You may recall that, a while back, General Motors was in serious financial trouble and required a certain amount of governmental intervention to keep the lights on. Well, apparently all that unpleasantness is a thing of the past, because the General managed to find enough change in the couch cushions there at Renaissance Center to ink a multi-year sponsorship deal with UK football (that’s the metric word for soccer) club Manchester United at a reputed cost of £350 million (that’s Ye Olde English for just shy of $553 million).

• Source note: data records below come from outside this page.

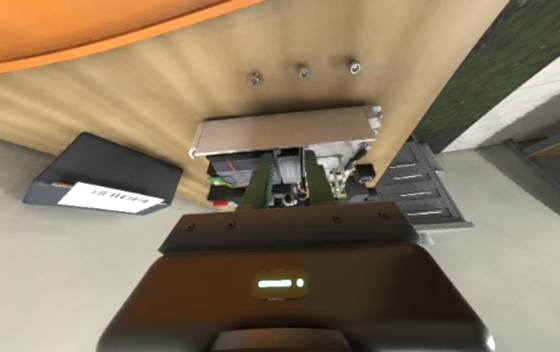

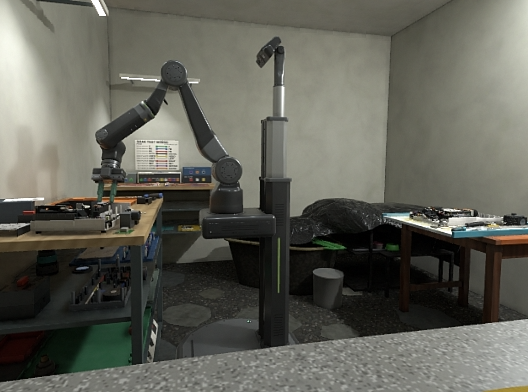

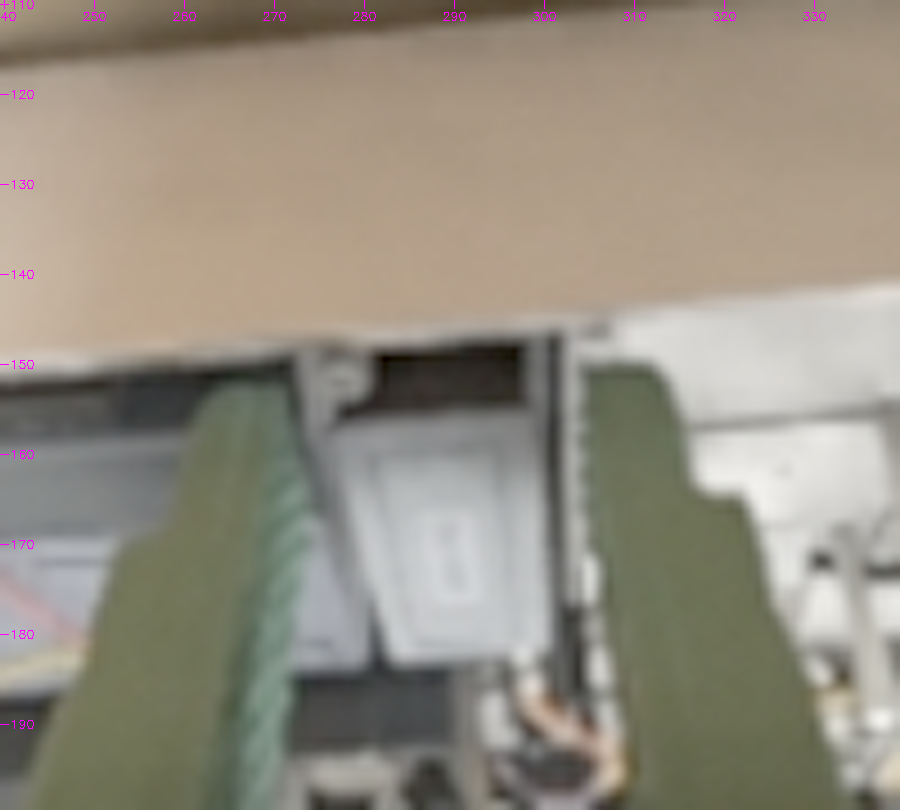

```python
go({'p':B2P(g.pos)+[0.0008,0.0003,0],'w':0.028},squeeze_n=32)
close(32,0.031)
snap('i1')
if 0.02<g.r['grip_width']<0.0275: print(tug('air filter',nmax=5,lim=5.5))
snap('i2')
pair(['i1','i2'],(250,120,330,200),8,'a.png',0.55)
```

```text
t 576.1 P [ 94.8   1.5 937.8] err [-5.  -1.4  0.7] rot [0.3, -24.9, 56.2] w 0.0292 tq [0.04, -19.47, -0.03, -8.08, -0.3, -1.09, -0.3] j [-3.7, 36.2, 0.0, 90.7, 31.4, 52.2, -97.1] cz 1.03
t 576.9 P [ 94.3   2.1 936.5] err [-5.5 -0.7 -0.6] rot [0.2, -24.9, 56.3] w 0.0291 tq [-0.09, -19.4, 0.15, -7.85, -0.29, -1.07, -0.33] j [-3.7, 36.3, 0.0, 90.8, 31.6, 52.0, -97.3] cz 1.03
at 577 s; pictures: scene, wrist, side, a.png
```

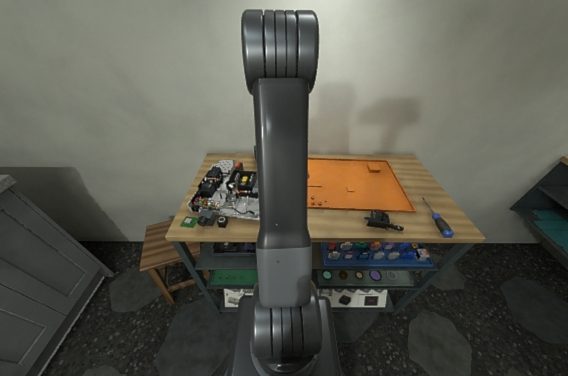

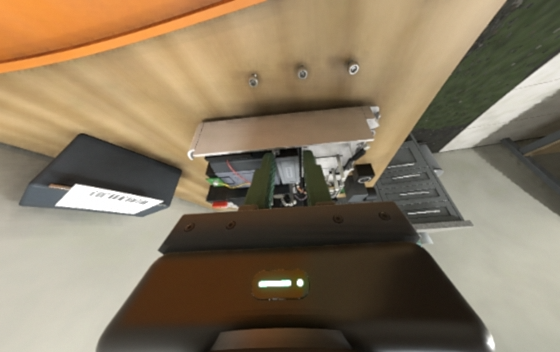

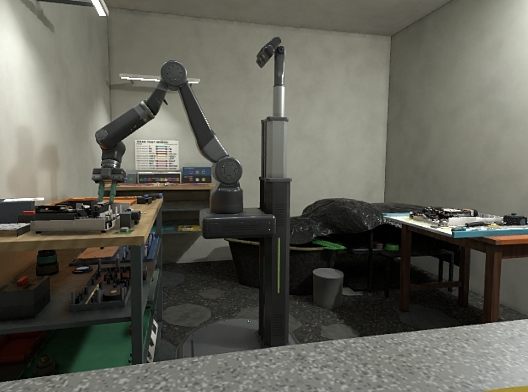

What does sponsoring brand Chevy get in return? Well, they are “official car partner” and “official shirt sponsor” for the the 2014/2015 season, and they also get to supply free cars for Manchester United first team players, with one catch: Club manager Sir Alex Ferguson has decreed that nobody under 23 can choose a Corvette. Instead, they’ll have to be content with complimentary Spark, Aveo, Cruze, Orlando, or Camaro models instead.
Considering the past history of footballers wrecking fast cars like the Audi R8, this is probably a wise decision – while the reported ban doesn’t specify whether it covers every Corvette up to and including the 638 horsepower ZR1, drivers with impulse control issues and a sense of entitlement can get into plenty of trouble even with a base model C6. Speaking of which, the deal comes just in time to deny the younger players access to the upcoming C7 when it debuts next year.
With a reputed 659 million fans worldwide, putting Manchester United’s star players in Chevys will certainly raise the brand’s profile overseas, but the price tag may leave American taxpayers (and part owners of GM) wondering if it is worth the cost.